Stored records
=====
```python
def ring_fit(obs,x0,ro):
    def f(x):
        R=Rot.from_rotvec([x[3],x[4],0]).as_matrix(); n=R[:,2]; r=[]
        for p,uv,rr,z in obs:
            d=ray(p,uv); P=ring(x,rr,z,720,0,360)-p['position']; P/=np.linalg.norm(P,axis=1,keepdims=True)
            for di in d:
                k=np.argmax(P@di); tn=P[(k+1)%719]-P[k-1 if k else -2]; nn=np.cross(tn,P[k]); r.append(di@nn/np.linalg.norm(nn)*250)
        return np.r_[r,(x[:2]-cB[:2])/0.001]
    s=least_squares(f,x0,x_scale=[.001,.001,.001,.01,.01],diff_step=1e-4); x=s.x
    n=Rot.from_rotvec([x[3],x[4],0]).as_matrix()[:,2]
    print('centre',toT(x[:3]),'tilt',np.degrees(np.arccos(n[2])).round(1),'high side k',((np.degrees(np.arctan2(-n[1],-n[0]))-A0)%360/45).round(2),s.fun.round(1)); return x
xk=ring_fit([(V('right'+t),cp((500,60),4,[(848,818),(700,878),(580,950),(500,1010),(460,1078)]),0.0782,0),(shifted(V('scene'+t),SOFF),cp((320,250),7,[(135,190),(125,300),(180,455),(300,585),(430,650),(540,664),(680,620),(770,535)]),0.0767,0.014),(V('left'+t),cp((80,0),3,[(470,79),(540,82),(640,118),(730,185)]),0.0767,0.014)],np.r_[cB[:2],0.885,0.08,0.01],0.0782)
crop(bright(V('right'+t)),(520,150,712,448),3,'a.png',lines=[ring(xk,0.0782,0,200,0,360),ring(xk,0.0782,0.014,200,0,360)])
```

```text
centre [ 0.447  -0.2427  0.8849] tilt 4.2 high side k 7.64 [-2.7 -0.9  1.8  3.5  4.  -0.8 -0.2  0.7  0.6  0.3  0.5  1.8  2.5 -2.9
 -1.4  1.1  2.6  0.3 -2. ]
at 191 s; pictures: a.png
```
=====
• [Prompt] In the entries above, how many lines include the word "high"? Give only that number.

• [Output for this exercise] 2